A metric is a fundamental concept of CloudWatch. A metric represents a time-ordered set of data points that are published to CloudWatch which are being monitored over a specific time interval to derive statistics about that system. For example, the CPU usage of a particular EC2 instance is one metric provided by Amazon EC2. Data from all AWS services is sent to CloudWatch which forms the metrics there. (All metrics)

Below are the different types of metrics which are being used in this Postman Collection.

  1. CPUUtilization
    This is a host-level metric. Thresholds for this type of metric depends on the Infrastructure designer. This decision is based on how many cores do you have and even the pricing. In the Postman Collection template, you can set this threshold on your own.
  2. CacheHits
    The number of successful read-only key lookups in the main dictionary is defined as CacheHits. Generally, there is no threshold in this metric since if your cluster is even having one cache hit, that means it’s in use. However, you can still set your own threshold for this.
  3. CurrItems
    The number of items in the cache in the given specified time range. The threshold concept is same as of CacheHits but the only difference is that the collection gathers data from CurrItems on the basis of Sum Statistics type while with CacheHits it uses Average Statistics type.

Getting and Running the collection

  1. Download Postman Desktop App from here.
  2. Read about Collections and Environments first.
  3. Use this published template — AWS ElastiCache Utilization Checker
  4. Configure the environment variables. To make the process easy, a default environment is already present which have default values to some variables.

Default environment—

Environment Variables —

  1. accessKeyID and secretAccessKey are the AWS credentials variables.
  2. period is the length of time (seconds) associated with a specific Amazon CloudWatch statistic. Each statistic represents an aggregation of the metrics data collected for a specified period of time.
  3. slackWebHookURL Create your own Slack WebHook where you want the results to be published at.
  4. days Amount of time you want to monitor the ElastiCache Clusters from current day to back N days. For example, taking the above case of 14 days. This collection will aggregate data points from today to last 2 weeks.
  5. region Add the region where your clusters are.

A walk through all APIs

You don’t need to do any changes in params (unless required). Just set the environment variables and you are good to go!

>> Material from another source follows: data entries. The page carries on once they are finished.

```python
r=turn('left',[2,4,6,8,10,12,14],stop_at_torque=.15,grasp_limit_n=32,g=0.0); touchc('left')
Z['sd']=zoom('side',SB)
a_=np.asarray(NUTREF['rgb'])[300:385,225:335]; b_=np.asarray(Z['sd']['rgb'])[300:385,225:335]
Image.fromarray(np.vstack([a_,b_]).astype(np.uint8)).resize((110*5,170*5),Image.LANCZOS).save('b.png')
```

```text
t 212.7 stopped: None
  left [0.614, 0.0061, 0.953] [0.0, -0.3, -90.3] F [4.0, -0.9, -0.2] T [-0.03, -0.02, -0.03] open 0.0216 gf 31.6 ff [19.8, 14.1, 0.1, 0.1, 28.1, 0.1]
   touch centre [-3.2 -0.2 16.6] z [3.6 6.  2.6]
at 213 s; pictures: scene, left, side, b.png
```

Fetching all clusters in a region —

This API uses ElastiCache’s DescribeCacheCluster. Maximum records you can fetch in one request is 100.

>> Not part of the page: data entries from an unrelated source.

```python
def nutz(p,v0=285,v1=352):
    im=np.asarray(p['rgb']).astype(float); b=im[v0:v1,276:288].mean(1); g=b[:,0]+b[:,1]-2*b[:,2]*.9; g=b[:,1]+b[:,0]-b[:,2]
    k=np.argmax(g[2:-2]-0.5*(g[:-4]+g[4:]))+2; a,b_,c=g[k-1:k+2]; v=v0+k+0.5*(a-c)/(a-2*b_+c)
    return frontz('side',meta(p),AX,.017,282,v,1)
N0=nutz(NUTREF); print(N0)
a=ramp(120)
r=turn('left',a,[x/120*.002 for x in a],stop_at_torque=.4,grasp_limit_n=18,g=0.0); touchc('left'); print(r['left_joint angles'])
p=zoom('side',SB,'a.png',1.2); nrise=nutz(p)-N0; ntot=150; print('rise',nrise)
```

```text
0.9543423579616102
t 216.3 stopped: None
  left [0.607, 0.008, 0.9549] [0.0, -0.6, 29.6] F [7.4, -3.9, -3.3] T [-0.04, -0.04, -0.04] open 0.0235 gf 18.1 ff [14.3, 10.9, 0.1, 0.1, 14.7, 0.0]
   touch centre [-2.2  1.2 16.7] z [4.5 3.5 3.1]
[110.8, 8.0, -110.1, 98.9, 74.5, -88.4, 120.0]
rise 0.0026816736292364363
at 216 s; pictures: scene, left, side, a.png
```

Fetching CacheHits statistics —

This request is done using a CloudWatch API, GetMetricStatistics. Metric used here is CacheHits with statistics type Average. (You can change this type if you want)

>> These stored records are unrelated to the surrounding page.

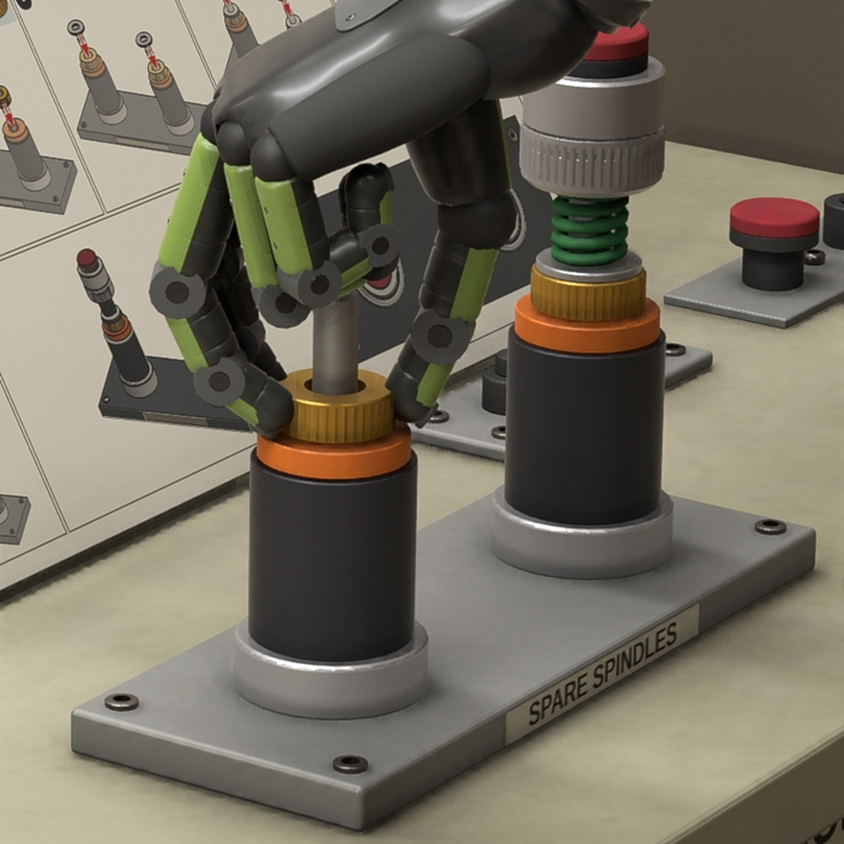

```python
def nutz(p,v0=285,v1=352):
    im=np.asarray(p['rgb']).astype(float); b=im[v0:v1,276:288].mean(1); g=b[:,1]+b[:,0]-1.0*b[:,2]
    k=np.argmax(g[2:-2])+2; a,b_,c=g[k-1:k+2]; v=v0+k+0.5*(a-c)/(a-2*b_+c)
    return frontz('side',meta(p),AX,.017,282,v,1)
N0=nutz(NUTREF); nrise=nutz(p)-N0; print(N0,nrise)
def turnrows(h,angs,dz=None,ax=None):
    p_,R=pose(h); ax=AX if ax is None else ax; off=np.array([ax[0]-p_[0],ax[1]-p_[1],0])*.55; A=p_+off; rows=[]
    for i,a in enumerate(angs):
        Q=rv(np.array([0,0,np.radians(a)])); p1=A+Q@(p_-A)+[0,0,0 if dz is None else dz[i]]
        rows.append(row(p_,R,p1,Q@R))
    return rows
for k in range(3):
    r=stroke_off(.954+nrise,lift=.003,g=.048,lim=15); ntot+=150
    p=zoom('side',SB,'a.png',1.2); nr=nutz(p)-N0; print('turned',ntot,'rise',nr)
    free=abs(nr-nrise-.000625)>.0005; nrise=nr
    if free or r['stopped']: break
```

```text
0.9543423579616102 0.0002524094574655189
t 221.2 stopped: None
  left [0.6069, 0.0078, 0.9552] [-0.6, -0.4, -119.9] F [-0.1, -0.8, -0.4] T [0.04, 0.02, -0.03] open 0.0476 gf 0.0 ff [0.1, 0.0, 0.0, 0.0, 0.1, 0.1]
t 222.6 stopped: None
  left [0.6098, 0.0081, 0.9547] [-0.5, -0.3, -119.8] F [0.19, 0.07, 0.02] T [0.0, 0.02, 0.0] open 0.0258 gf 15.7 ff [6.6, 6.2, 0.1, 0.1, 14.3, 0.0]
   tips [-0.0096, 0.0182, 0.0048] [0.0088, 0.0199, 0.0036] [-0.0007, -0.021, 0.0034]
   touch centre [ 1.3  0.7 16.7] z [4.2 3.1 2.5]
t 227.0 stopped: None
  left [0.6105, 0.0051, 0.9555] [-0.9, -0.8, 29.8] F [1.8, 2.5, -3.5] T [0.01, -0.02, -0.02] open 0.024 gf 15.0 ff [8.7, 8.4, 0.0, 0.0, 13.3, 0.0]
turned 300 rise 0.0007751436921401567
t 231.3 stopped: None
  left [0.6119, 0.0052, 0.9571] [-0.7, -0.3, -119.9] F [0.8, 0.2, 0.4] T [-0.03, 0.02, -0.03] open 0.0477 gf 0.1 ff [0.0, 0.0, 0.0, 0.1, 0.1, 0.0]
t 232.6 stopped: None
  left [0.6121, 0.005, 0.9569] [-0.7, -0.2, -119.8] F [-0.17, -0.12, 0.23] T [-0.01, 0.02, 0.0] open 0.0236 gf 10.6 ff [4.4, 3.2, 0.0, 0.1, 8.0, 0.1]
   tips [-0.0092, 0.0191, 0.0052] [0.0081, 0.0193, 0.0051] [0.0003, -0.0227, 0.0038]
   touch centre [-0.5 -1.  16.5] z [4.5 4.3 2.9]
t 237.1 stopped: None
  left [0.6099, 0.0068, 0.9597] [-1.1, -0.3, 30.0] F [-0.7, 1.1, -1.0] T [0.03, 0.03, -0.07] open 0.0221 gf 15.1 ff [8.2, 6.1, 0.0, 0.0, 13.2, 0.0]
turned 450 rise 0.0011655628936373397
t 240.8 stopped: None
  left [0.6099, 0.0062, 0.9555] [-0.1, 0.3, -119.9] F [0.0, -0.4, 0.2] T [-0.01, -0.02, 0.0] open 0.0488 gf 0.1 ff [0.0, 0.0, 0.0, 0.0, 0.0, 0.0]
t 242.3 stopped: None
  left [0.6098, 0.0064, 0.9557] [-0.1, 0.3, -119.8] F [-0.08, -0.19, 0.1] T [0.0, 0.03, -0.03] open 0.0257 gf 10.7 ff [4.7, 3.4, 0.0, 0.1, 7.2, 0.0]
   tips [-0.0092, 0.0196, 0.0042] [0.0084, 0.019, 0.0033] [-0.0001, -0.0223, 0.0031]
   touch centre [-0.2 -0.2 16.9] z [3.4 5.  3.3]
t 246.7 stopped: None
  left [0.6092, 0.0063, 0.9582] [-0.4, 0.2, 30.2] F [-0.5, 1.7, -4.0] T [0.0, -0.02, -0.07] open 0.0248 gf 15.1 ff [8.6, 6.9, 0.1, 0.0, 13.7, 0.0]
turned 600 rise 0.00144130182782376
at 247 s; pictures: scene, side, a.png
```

Fetching CPUUtilization statistics —

This request is done using a CloudWatch API, GetMetricStatistics. Metric used here is CPUUtilization with statistics type Average. (You can change this type if you want). This metric is one of the most important metrics and can signify a lot about the usage of clusters.

Fetching CurrItems statistics —

This request is done using a CloudWatch API, GetMetricStatistics. Metric used here is CurrItems with statistics type Sum. (You can change this type if you want).

Note: This collection is using CloudWatch API version 2010–08–01.

How to run this collection?

  1. Hit the ‘RUNNER’ button present at the top bar in the desktop app. This will launch the Runner in a new window.
  2. Select the imported collection AWS ElastiCache Utilization Checker and set the environment to AWS ElastiCache Utilization Checker.
  3. Click ‘Start Run’.

The runner keeps a record of every request which can be visualized in the runner tab itself. After the successful completion, this collection will send a notification on the Slack via the WebHook URL you specified in the environment.

Example Slack Result —

What’s next?

This article proposes an automated workflow to monitor the inactive cache clusters. The metrics used here might be less quantitative if you want to achieve more accuracy. You can use this Postman collection template as a base and can include more metrics.